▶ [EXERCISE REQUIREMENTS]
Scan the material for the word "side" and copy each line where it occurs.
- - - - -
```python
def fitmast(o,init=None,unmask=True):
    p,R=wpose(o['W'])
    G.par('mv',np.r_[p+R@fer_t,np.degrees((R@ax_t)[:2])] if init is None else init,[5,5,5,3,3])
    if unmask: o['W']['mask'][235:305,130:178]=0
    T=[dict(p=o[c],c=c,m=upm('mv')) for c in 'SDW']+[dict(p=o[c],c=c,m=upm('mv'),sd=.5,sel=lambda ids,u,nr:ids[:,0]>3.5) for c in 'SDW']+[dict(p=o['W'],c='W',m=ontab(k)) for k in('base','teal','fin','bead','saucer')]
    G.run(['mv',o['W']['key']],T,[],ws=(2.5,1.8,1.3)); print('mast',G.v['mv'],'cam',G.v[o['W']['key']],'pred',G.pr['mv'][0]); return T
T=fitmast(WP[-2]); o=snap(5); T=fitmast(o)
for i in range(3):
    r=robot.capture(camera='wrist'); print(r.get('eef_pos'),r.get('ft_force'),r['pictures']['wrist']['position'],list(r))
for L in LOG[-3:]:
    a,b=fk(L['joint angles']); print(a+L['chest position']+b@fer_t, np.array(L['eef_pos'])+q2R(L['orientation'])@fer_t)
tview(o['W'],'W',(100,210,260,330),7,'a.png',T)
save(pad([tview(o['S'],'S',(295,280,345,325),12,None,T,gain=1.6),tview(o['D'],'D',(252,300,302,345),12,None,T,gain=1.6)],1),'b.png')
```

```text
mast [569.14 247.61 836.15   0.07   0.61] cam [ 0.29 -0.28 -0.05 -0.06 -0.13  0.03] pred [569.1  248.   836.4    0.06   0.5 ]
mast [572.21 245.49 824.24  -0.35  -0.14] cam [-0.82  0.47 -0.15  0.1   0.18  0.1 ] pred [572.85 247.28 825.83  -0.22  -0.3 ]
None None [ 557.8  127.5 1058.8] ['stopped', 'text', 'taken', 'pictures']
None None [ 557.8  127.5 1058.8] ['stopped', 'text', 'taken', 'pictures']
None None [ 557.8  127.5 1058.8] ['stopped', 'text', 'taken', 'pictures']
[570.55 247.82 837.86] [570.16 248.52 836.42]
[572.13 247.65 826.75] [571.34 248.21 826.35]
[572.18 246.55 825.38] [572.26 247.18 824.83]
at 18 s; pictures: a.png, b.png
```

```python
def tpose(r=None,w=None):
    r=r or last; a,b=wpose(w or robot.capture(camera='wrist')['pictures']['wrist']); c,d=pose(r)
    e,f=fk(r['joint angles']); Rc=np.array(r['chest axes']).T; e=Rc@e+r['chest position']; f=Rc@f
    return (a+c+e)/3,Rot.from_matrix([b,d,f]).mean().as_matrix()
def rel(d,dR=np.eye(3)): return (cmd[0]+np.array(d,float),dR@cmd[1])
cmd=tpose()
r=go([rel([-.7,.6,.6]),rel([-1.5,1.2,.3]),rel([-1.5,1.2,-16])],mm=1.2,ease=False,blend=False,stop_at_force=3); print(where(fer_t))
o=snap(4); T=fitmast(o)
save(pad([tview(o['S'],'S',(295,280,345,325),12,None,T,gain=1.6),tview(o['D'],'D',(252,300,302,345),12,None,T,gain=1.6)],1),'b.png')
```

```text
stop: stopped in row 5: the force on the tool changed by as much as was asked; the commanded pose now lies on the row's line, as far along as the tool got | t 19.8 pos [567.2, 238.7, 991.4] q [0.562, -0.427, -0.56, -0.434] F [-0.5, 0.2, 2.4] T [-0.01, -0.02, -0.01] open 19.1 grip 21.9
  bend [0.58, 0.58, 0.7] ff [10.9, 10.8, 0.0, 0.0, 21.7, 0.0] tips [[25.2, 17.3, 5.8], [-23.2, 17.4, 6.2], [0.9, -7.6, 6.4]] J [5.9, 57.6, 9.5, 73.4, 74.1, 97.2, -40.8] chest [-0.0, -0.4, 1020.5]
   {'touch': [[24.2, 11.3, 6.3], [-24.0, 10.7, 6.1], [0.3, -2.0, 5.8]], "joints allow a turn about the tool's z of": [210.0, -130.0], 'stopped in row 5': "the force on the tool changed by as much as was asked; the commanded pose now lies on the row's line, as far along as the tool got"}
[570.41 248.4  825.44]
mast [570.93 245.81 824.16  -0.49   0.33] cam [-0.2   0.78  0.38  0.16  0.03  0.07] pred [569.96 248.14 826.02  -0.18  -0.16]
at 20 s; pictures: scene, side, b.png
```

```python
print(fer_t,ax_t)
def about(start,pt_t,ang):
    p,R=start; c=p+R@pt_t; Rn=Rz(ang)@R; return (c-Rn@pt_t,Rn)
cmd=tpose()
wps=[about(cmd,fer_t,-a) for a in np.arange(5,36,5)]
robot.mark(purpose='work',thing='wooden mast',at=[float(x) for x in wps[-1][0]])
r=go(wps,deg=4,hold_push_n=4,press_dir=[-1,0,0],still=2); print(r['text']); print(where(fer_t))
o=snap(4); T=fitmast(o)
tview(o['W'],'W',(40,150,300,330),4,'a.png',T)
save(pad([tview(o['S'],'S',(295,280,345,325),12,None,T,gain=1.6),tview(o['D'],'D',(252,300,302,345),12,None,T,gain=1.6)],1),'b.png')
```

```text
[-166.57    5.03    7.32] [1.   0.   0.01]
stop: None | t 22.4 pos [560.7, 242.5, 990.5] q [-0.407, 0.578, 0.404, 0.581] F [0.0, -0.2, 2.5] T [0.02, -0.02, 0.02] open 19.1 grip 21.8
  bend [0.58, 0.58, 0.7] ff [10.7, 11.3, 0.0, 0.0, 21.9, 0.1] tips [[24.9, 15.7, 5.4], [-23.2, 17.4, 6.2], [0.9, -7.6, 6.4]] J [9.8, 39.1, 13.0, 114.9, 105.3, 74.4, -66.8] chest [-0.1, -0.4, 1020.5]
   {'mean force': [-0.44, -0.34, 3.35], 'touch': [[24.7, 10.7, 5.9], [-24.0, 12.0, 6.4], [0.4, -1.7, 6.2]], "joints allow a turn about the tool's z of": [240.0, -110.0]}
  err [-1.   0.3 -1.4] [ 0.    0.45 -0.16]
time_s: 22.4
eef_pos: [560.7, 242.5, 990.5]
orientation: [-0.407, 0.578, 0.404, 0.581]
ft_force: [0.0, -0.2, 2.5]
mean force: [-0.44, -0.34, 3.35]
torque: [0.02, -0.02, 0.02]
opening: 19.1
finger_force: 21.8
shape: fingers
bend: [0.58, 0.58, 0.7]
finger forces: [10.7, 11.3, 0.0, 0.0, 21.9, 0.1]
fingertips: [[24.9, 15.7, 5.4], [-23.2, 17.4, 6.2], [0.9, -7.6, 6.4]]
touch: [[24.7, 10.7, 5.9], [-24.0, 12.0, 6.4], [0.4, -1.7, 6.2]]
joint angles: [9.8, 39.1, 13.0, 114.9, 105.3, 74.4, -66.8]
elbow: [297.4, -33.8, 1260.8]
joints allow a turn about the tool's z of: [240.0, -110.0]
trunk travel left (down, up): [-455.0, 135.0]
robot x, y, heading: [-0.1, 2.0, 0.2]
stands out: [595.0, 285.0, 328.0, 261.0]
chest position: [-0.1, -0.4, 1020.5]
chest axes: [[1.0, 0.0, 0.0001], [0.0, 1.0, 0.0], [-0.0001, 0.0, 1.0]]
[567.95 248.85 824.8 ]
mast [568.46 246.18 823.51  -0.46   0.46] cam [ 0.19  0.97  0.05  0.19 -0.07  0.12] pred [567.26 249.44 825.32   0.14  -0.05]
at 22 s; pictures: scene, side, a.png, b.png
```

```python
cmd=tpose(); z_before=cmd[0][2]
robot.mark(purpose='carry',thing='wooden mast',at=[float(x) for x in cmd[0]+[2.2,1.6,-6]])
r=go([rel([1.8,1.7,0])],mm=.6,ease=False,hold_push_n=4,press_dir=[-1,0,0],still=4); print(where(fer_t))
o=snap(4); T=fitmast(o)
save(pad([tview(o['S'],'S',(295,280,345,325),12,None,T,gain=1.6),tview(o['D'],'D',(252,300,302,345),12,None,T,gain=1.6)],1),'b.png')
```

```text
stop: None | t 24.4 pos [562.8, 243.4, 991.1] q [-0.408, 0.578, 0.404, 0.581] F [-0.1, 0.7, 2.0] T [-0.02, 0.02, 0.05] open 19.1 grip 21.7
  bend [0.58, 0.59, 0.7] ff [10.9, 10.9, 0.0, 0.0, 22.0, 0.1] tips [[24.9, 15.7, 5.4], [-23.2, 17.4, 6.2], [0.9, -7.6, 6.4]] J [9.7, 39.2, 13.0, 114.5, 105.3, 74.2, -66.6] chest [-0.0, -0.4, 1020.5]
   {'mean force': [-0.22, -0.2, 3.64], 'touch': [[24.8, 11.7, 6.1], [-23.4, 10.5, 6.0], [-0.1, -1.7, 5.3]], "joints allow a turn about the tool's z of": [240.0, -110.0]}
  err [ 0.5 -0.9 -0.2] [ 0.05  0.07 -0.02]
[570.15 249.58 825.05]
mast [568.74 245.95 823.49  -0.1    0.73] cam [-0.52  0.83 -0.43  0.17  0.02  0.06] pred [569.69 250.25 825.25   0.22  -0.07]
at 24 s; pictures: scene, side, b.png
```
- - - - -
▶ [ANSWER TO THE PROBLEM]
at 20 s; pictures: scene, side, b.png
at 22 s; pictures: scene, side, a.png, b.png
at 24 s; pictures: scene, side, b.png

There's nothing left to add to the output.